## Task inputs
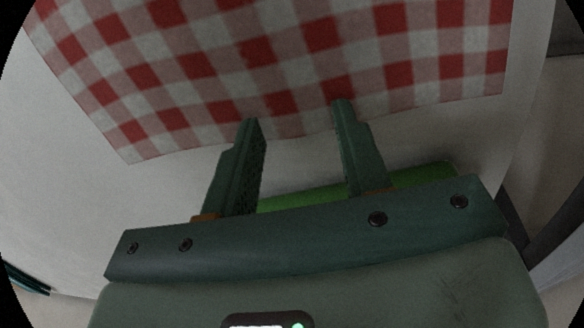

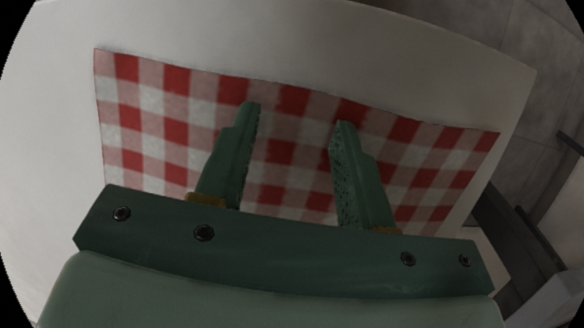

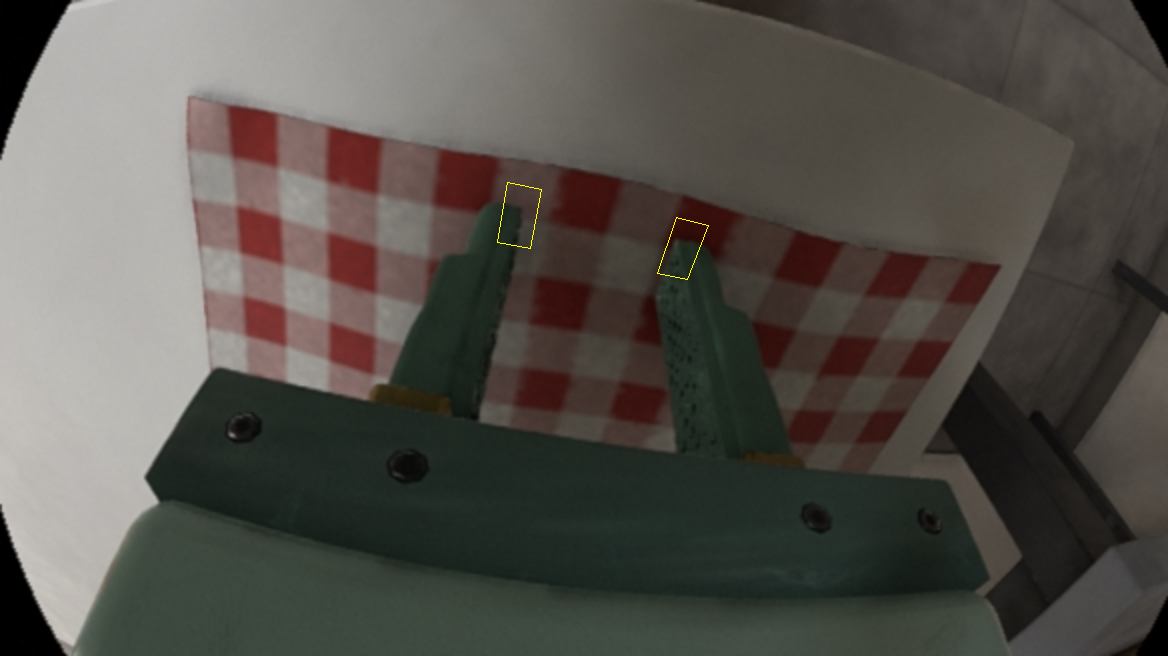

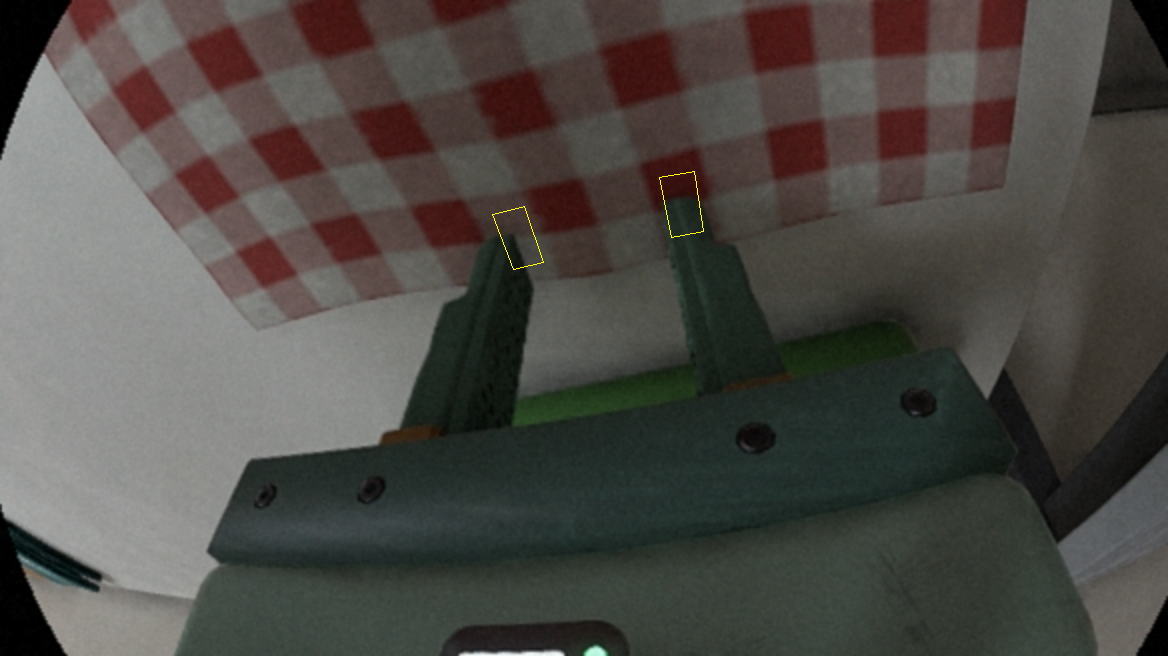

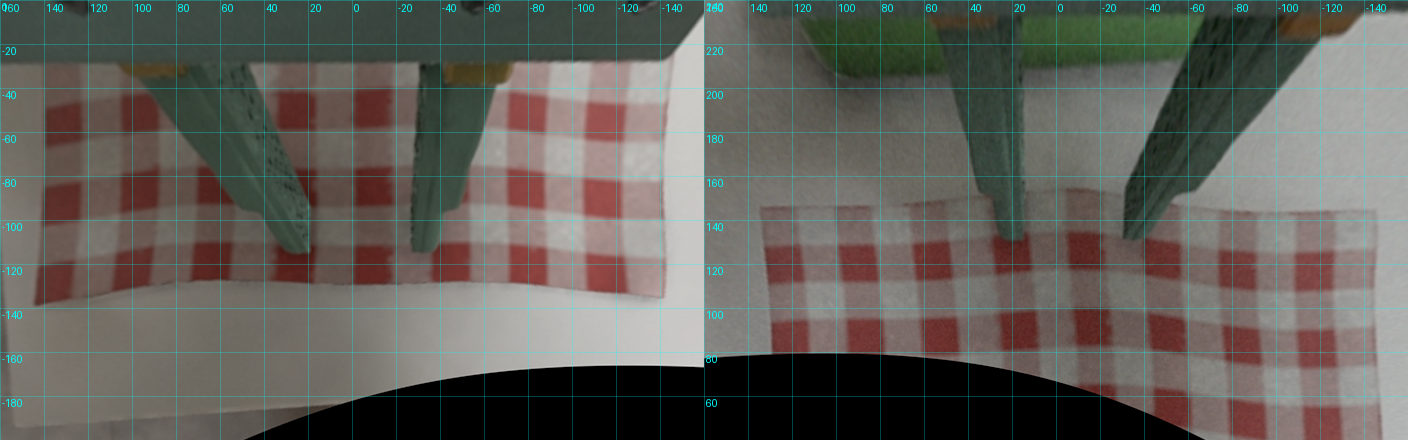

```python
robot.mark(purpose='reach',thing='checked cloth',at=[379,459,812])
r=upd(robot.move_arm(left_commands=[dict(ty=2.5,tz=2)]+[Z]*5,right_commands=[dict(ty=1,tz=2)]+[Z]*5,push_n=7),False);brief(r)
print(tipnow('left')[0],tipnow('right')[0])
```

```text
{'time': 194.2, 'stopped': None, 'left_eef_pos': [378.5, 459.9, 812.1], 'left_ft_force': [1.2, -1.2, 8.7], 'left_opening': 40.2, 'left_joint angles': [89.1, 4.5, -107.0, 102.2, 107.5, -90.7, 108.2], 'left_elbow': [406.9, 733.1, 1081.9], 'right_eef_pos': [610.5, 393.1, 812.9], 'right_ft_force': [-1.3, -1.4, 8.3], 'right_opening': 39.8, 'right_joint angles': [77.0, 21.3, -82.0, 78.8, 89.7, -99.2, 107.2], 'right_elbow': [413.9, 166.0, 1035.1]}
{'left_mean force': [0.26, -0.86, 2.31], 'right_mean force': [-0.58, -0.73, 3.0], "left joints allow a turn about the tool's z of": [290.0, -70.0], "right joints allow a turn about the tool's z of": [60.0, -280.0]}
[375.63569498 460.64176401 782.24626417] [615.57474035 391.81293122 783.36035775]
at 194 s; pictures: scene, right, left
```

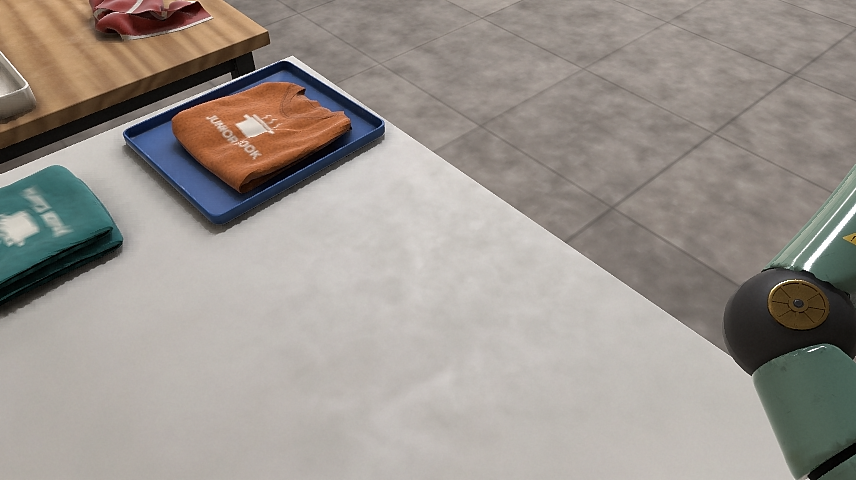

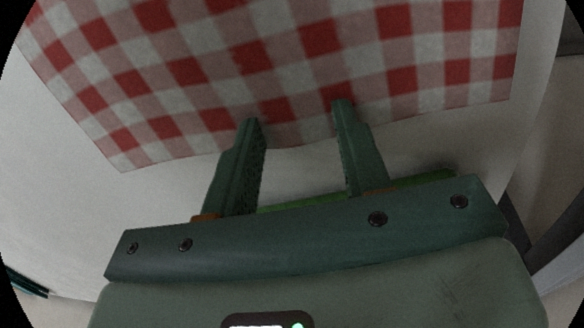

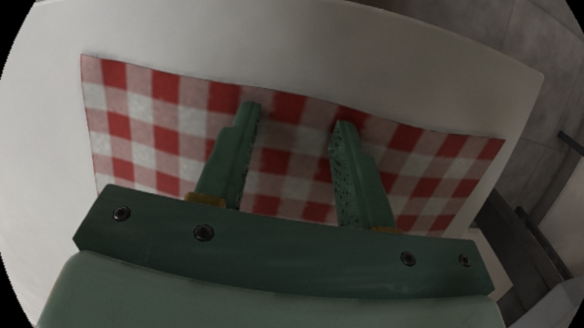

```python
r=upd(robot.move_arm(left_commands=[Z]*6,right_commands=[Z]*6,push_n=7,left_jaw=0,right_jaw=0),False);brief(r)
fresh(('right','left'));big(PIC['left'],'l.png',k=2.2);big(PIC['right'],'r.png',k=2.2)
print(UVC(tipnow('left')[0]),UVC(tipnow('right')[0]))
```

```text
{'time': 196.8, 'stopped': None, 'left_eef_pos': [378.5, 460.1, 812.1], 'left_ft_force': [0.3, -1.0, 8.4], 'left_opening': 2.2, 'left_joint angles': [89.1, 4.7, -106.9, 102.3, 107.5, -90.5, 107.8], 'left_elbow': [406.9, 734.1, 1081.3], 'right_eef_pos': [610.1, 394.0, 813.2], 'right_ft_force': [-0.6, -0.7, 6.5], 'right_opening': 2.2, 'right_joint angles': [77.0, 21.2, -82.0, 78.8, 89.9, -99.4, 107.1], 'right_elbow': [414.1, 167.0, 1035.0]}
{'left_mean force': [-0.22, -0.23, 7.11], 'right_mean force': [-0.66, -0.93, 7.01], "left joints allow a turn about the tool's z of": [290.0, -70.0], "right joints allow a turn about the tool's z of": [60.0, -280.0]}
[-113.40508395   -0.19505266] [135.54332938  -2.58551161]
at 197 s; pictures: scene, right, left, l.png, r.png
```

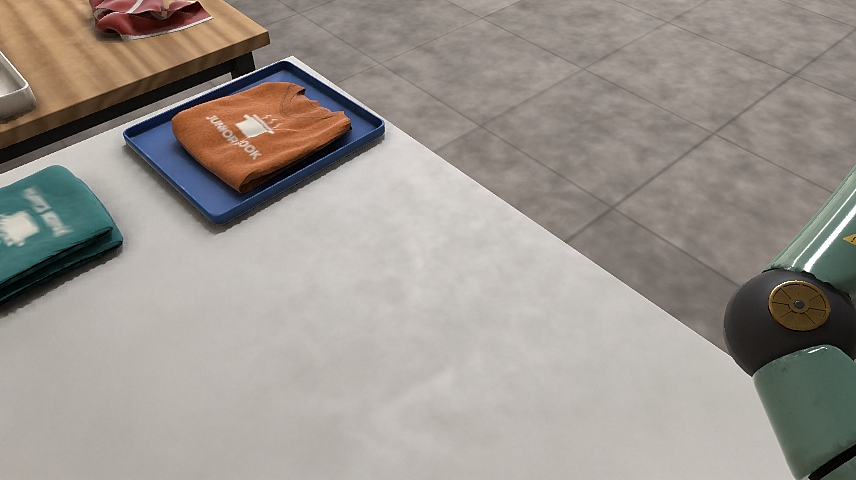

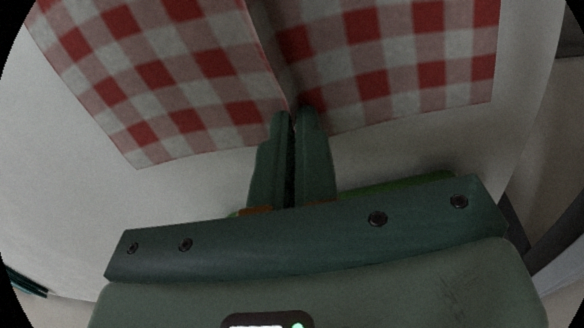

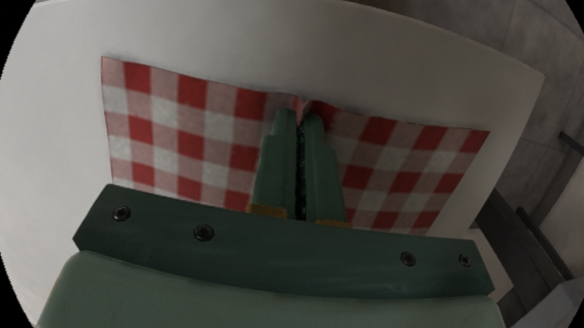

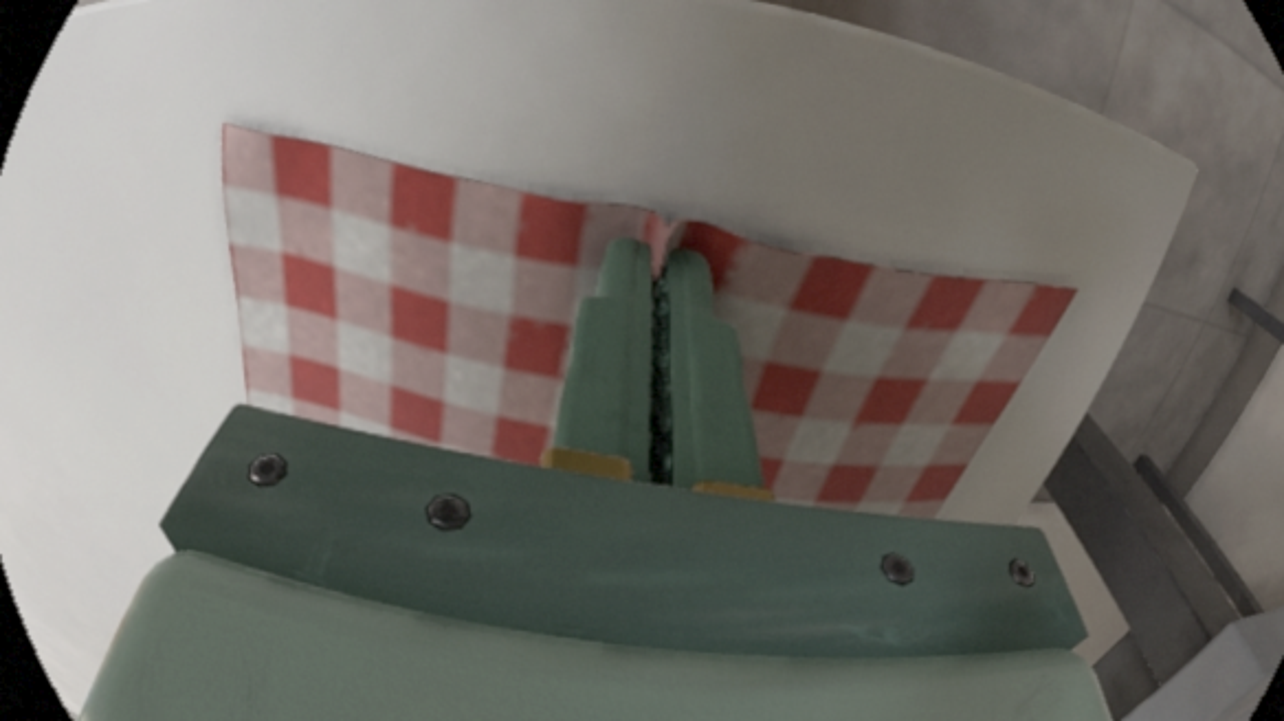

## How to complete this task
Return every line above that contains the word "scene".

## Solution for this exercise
at 194 s; pictures: scene, right, left
at 197 s; pictures: scene, right, left, l.png, r.png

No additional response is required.